Он небрежно поднял ее руку.
— Это не твое. — Он потряс этой рукой перед ее глазами. — Это не твое тело, и ты сама это знаешь лучше меня. Это тело принадлежит другому существу. Ты мертва, Марианна. Ты можешь лгать и изворачиваться сколько хочешь, но ты знаешь, что ты мертва. И сама делаешь из себя посмешище, утверждая, что принадлежишь к миру живых. Так вот, ради спасения твоей души, прошу — освободи тело моей жены. Освободи от себя этот мир. Ты здесь никому не нужна. Ты не принадлежишь к нему.
— Заткнись! — закричала она. — Заткнись! Заткнись!
— Я говорю тебе чистую правду, Мариа…
— А я говорю тебе: заткнись!
Дэвид весь дрожал от еле сдерживаемого волнения. Он должен победить.
— Так оставишь ты ее или нет? — продолжал он настойчиво. — Тебе все равно придется сделать это. Ты же не можешь оставаться в ее теле вечно.
Несмотря на обуревавшую ее бешеную злобу, женщина нашла в себе силы улыбнуться.
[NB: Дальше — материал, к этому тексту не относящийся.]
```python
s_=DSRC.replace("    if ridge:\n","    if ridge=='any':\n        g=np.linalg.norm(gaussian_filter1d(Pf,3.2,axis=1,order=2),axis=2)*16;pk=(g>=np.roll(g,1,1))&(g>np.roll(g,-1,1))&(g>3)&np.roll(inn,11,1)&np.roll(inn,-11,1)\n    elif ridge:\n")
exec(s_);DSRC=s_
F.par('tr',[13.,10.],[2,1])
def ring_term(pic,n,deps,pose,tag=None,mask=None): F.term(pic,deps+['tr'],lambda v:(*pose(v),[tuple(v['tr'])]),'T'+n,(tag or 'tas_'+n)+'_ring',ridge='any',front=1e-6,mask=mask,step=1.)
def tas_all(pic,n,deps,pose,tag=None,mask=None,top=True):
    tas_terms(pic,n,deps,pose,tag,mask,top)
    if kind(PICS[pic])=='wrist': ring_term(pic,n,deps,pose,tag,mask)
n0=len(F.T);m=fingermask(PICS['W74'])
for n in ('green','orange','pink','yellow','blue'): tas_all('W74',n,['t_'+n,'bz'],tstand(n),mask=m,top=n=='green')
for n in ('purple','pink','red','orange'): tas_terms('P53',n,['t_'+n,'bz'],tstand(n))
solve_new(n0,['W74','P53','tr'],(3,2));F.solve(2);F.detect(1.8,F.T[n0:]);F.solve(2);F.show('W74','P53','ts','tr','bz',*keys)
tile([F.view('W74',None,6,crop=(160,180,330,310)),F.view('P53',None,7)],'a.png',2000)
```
— По-моему, ты сходишь с ума, дорогой. Что ты тут несешь? Что за ерунду я, твоя жена, должна выслушивать?
Дэвид окаменел от гнева.
— Ладно, — прошипел он. — Тогда ты получишь то, что заслуживаешь. — Он сильней сжал ее запястье, так что даже косточки хрустнули. — А теперь слушай и постарайся понять. Мне прекрасно известно, что тебе нужно. Для тебя это тело всего лишь инструмент для наслаждения. Ну что ж, у меня для тебя плохие новости, Марианна.
— Меня зовут Эллен.
— А я говорю — Марианна! — Теперь он кричал. — Тебе не удастся использовать его в своих целях. Я буду следить за тобой каждую секунду, каждую секунду буду держать тебя связанной, а ночью, когда все будут спать, я буду накачивать тебя наркотиками. И это тело не узнает ни одного мужчины, поняла? Ты поняла меня, Марианна? Ни одного! Никогда! Тебе даже прикоснуться ни к кому не удастся!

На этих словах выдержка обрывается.